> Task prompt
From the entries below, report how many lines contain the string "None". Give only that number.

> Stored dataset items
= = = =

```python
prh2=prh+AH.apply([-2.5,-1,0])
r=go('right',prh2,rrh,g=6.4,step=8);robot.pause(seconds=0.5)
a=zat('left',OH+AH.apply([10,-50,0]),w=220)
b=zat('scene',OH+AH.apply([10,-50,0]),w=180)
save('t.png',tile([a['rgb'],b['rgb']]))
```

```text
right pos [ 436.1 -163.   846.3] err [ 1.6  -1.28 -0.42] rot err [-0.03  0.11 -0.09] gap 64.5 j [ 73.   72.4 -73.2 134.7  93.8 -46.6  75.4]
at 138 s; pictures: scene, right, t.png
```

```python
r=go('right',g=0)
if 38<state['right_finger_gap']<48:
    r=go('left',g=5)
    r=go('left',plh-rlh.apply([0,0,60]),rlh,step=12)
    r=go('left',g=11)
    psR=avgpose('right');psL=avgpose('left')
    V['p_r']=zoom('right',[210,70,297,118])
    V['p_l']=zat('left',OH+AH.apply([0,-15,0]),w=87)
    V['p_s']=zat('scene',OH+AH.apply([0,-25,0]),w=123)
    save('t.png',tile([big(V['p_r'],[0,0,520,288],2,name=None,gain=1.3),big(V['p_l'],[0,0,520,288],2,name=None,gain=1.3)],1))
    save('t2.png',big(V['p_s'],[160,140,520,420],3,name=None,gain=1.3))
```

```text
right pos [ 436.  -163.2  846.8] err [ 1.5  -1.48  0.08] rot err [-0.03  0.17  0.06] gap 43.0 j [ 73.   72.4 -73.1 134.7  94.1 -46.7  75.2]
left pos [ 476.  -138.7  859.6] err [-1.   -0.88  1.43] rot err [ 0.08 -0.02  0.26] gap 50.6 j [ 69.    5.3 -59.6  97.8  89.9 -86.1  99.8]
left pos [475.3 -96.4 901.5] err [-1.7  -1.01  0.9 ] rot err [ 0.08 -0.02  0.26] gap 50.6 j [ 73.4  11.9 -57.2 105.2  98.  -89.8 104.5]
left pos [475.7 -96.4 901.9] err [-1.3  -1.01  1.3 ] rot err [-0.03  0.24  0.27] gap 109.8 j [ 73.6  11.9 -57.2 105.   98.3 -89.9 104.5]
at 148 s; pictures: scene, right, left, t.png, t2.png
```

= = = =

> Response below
2